Understanding LRBAs isn’t just about accessing capital—it’s about expanding your investment horizons while maintaining compliance with superannuation law. For SMSF trustees, financial advisors, and mortgage brokers navigating this landscape, grasping the fundamentals of SMSF borrowing arrangements proves essential for maximizing retirement investment potential.

Understanding the LRBA Framework: Structure and Protection
At its core, a Limited Recourse Borrowing Arrangement represents a carefully structured exception to the general prohibition against SMSFs borrowing money. The legislation recognizes that strategic borrowing can enhance retirement outcomes, provided specific safeguards protect fund members and maintain the integrity of the superannuation system.
The defining characteristic of an LRBA lies in its “limited recourse” nature. Unlike conventional loans where lenders can pursue all borrower assets in case of default, LRBA lenders can only claim the specific asset purchased with the borrowed funds. This protection proves invaluable for SMSF trustees because it quarantines the purchased asset from the fund’s other investments. If property values decline and the fund cannot service the debt, the lender’s recourse remains limited to the mortgaged property alone—your fund’s shares, cash reserves, and other properties remain untouchable.

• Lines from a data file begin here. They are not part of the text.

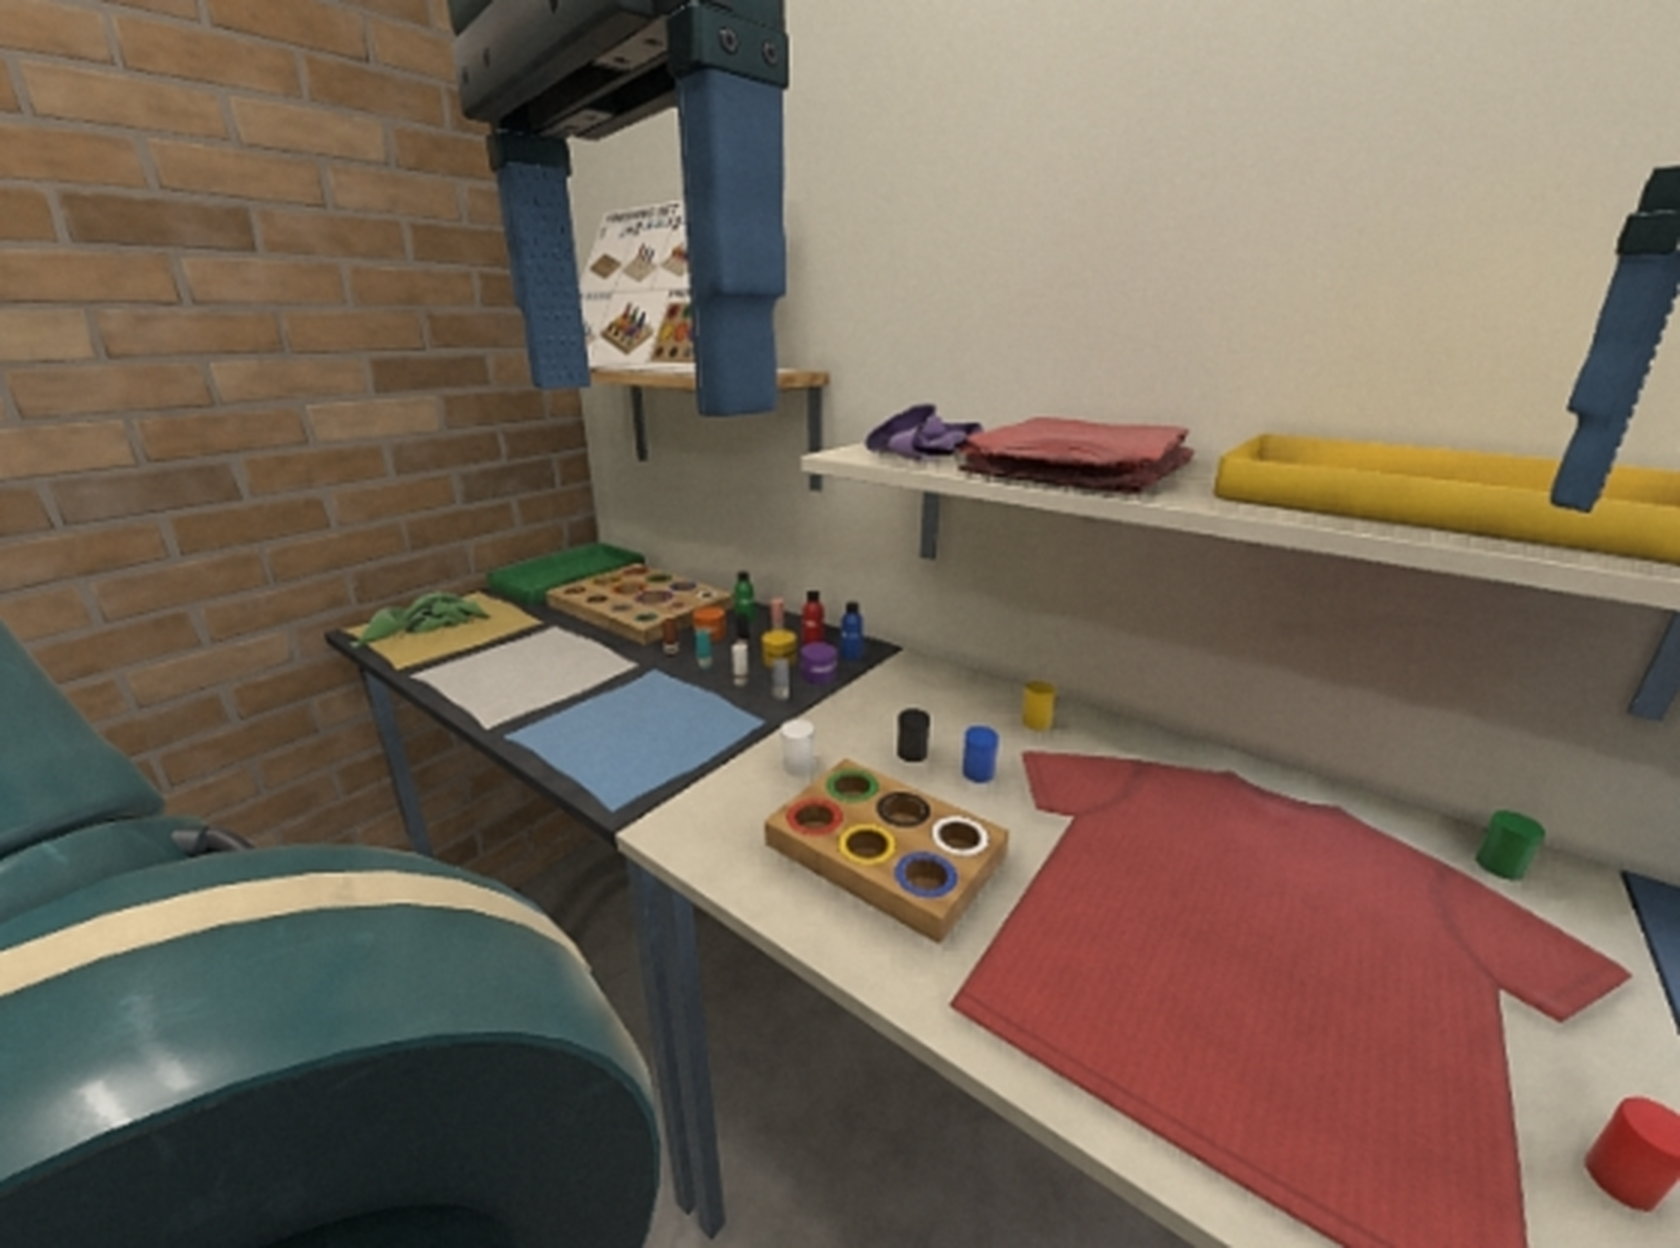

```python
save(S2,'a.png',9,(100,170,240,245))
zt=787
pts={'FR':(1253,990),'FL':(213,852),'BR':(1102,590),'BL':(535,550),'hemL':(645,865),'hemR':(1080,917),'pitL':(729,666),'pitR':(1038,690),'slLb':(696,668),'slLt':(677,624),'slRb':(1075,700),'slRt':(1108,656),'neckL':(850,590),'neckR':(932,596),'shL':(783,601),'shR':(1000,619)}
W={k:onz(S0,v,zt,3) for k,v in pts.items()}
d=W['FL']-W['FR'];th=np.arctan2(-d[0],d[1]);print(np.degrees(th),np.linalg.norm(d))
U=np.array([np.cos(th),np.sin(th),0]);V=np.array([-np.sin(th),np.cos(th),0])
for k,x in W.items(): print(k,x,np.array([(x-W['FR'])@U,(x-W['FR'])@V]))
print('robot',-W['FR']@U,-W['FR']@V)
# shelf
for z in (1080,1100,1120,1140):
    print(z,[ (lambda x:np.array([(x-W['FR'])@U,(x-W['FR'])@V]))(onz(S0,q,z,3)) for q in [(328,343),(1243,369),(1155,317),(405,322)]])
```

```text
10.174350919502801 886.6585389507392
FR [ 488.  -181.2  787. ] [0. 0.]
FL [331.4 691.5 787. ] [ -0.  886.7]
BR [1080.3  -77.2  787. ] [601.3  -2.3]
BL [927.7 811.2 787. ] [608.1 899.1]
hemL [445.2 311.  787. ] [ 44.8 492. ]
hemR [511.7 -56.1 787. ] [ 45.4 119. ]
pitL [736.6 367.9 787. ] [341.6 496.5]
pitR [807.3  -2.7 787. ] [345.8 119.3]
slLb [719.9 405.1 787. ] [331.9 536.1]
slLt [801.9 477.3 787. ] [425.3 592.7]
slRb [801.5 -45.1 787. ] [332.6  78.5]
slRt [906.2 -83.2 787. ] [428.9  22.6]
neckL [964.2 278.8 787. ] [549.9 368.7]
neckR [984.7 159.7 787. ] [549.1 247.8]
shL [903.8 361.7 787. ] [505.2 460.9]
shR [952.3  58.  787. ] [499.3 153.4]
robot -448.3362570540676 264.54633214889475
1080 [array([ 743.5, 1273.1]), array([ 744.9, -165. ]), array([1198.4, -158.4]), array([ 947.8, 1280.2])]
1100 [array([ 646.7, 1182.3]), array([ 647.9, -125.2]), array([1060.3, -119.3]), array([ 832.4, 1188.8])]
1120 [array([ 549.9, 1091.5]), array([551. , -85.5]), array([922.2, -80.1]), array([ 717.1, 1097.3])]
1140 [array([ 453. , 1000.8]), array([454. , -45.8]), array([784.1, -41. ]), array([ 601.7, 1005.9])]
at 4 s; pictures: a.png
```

This protection mechanism operates through a bare trust arrangement, which forms the structural backbone of every LRBA. Under this structure, a bare trustee—often a related party or specialized trust company—holds legal title to the acquired asset on behalf of the SMSF. The SMSF retains beneficial ownership, meaning your fund enjoys all the economic benefits of asset ownership: rental income, capital growth, and eventual sale proceeds. The bare trustee simply holds the legal title as security for the lender.
For financial advisors and mortgage brokers guiding clients through SMSF borrowing, understanding bare trust arrangements proves critical. Each acquired asset under an LRBA must be held in a separate bare trust. If your SMSF purchases multiple properties through separate LRBAs, each property requires its own distinct bare trust arrangement. This separation ensures clear asset identification and maintains the limited recourse protection that defines these arrangements.

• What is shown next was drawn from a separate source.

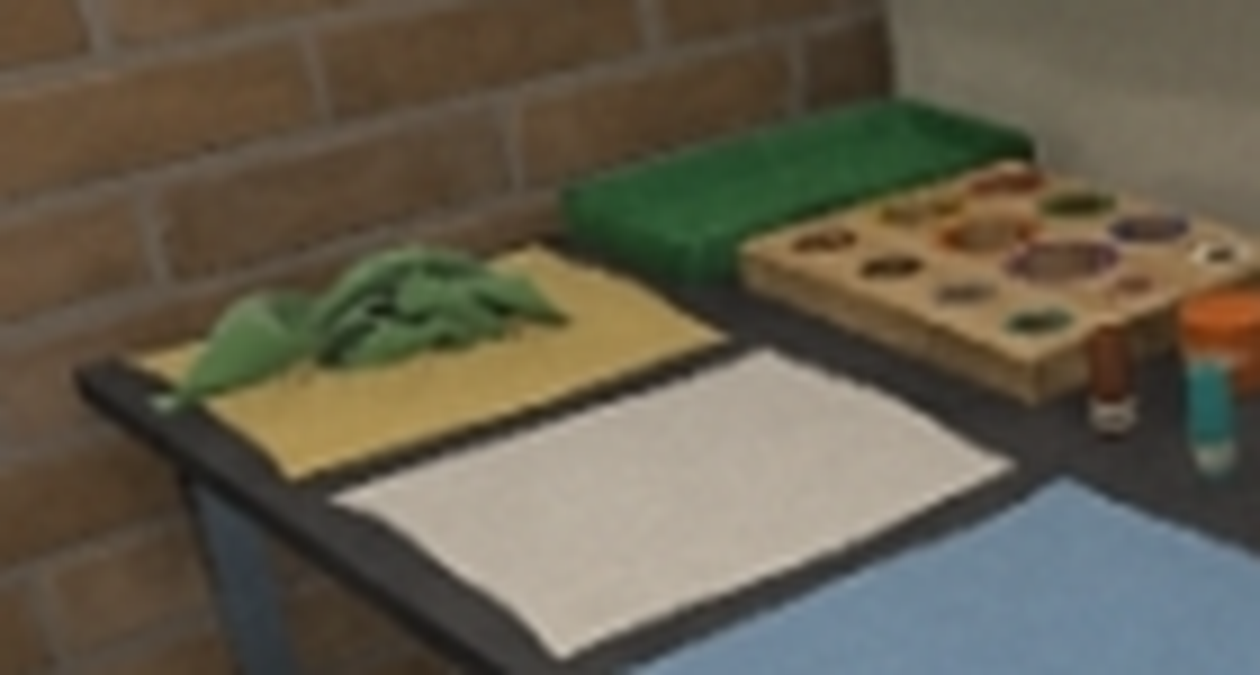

The bare trust structure also creates important administrative responsibilities. While the bare trustee holds legal title, the SMSF trustee retains all management decisions and responsibilities. Your fund decides whether to lease the property, sets rental terms, arranges maintenance, and ultimately determines when to sell. The bare trustee’s role remains purely custodial until the loan is fully repaid, at which point legal title transfers to the SMSF trustee, completing the ownership transition.

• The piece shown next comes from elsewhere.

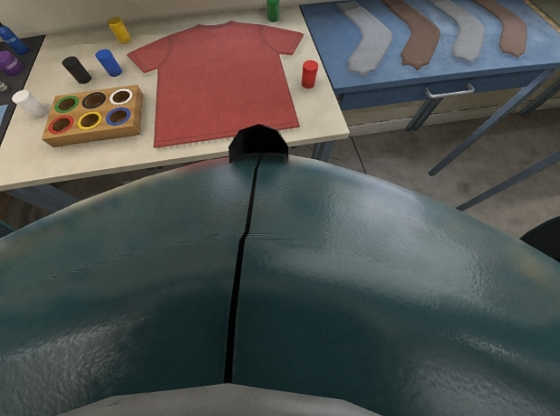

Navigating Asset Eligibility and Compliance Requirements
Not every asset qualifies for acquisition through borrowing through SMSF structures, and understanding these limitations prevents costly compliance errors. Superannuation law specifies that LRBAs can only be used to acquire “single acquirable assets”—a term requiring careful interpretation.
Real estate dominates LRBA applications, with both residential and commercial properties qualifying as single acquirable assets. A house and its surrounding land constitute one acquirable asset, as do commercial premises. However, complexity emerges with developments and subdivisions. Purchasing vacant land for future development generally qualifies, but the development itself cannot be funded through the original LRBA. Similarly, acquiring an apartment complex might qualify, while purchasing multiple separate properties in one transaction typically does not.
Listed securities and managed investment schemes also qualify for LRBA acquisition, though practical considerations often make property the preferred option. The “single asset” requirement means purchasing a diversified portfolio of shares through one LRBA becomes problematic, whereas acquiring shares in a single company or units in a single trust aligns with the legislation.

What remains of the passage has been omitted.